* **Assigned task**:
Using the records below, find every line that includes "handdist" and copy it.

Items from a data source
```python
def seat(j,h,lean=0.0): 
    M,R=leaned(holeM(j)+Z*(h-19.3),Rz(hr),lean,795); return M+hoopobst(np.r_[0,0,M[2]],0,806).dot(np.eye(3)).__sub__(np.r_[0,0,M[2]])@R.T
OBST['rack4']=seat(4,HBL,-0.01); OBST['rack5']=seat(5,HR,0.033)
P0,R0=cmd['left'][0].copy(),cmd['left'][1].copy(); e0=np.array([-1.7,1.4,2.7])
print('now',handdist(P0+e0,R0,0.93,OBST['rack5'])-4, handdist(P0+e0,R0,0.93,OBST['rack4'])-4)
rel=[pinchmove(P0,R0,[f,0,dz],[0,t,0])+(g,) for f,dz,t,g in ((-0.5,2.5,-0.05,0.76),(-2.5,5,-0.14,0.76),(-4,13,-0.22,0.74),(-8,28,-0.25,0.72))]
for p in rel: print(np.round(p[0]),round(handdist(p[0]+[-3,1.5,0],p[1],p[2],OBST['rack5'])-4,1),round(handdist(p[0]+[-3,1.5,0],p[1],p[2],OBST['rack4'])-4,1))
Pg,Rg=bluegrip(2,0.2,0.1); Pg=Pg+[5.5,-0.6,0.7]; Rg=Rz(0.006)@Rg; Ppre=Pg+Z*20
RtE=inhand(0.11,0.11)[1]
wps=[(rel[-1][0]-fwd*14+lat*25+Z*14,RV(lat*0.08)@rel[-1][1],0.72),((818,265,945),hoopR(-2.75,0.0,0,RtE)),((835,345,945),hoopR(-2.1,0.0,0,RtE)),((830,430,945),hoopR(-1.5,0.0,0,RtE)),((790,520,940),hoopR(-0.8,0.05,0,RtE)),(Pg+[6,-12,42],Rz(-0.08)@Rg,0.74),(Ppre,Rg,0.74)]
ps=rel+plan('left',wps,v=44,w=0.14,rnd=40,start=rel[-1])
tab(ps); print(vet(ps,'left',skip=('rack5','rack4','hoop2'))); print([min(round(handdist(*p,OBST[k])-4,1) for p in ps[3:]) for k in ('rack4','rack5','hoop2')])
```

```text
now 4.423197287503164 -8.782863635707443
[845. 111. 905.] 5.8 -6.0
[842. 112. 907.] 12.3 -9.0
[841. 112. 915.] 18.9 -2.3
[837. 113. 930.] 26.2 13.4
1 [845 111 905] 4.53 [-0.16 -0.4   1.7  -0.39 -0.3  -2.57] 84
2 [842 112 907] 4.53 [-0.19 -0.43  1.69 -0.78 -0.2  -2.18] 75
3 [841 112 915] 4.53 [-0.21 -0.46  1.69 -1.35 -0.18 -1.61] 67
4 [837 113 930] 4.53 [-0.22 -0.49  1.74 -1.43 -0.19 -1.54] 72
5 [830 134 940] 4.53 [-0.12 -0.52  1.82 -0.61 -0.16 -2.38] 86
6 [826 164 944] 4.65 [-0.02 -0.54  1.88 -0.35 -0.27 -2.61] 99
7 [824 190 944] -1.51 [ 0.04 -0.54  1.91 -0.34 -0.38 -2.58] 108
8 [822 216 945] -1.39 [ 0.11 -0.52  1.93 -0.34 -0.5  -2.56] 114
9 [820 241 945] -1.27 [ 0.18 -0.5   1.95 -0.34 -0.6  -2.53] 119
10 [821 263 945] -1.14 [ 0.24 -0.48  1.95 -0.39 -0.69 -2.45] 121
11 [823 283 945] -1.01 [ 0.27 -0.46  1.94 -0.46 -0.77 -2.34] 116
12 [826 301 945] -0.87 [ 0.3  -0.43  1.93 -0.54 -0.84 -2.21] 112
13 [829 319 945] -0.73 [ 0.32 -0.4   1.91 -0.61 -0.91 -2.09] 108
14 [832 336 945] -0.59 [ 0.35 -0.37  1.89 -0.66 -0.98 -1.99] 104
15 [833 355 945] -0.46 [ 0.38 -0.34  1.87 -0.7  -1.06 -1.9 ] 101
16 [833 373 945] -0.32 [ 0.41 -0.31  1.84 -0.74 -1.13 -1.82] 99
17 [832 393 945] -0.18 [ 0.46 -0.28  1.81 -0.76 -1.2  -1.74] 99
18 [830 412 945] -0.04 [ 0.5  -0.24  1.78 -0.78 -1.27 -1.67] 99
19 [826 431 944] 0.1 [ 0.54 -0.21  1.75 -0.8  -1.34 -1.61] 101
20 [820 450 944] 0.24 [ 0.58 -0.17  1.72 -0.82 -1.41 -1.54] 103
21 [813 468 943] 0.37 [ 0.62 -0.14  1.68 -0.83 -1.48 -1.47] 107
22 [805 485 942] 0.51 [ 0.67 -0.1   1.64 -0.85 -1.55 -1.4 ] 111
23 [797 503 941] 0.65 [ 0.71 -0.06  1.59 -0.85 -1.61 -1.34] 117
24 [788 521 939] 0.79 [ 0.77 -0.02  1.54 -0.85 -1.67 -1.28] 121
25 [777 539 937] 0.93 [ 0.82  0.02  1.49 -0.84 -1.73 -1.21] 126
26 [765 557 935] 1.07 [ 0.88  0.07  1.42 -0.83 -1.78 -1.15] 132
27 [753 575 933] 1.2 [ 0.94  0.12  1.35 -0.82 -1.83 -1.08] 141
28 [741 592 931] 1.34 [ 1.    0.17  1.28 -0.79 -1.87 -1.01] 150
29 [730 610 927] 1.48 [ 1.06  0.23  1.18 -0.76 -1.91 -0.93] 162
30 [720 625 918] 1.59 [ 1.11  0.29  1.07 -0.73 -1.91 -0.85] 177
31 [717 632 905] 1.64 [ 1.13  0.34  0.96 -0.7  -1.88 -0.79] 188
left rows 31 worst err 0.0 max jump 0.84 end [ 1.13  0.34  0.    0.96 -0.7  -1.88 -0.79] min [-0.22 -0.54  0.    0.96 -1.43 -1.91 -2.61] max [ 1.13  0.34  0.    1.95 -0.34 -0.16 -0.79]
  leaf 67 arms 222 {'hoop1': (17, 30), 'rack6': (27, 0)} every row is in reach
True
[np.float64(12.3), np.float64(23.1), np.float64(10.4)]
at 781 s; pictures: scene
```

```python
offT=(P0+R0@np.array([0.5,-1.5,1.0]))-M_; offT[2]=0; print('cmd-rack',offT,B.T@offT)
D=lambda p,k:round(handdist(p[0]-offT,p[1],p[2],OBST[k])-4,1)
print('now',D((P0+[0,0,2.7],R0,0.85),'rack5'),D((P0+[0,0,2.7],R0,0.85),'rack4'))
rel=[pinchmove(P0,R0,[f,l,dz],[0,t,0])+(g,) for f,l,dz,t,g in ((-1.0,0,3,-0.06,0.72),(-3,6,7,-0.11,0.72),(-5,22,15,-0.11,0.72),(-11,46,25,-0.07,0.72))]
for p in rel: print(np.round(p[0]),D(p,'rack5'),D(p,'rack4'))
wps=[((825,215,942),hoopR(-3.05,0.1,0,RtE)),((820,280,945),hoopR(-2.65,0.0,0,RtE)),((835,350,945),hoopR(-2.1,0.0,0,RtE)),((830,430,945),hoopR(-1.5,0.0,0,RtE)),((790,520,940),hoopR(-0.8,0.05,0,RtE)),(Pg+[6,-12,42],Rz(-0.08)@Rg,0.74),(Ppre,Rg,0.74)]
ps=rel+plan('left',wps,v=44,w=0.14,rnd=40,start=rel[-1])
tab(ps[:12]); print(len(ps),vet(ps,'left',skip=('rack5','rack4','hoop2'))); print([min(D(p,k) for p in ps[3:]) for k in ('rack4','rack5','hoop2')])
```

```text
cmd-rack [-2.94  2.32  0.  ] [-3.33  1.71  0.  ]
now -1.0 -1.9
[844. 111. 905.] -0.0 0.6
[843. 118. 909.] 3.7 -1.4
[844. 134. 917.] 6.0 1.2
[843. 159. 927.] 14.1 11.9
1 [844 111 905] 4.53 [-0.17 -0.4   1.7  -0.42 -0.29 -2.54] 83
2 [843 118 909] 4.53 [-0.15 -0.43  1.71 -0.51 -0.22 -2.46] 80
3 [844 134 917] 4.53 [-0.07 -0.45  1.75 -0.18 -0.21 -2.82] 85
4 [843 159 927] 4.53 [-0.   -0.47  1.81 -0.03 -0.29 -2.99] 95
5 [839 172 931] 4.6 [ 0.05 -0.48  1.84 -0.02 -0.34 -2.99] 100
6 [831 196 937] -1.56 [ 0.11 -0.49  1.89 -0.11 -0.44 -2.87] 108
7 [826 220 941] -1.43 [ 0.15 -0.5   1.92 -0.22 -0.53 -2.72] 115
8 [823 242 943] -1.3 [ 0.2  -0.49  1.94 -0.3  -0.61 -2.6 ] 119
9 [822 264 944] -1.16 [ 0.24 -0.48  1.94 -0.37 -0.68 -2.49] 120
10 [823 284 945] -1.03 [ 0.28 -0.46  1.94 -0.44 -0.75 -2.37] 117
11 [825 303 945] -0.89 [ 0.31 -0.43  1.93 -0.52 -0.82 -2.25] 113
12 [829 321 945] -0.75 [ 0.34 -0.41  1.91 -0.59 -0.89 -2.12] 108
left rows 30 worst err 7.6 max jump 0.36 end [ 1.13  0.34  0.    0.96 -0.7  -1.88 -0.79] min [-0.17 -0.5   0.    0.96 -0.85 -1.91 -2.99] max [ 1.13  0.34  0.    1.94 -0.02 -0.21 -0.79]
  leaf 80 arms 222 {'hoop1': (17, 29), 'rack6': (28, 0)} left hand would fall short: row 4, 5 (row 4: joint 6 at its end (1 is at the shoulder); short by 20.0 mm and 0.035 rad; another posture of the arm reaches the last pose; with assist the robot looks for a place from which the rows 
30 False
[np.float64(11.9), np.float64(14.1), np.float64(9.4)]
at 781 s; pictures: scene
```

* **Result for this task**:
print('now',handdist(P0+e0,R0,0.93,OBST['rack5'])-4, handdist(P0+e0,R0,0.93,OBST['rack4'])-4)
for p in rel: print(np.round(p[0]),round(handdist(p[0]+[-3,1.5,0],p[1],p[2],OBST['rack5'])-4,1),round(handdist(p[0]+[-3,1.5,0],p[1],p[2],OBST['rack4'])-4,1))
tab(ps); print(vet(ps,'left',skip=('rack5','rack4','hoop2'))); print([min(round(handdist(*p,OBST[k])-4,1) for p in ps[3:]) for k in ('rack4','rack5','hoop2')])
D=lambda p,k:round(handdist(p[0]-offT,p[1],p[2],OBST[k])-4,1)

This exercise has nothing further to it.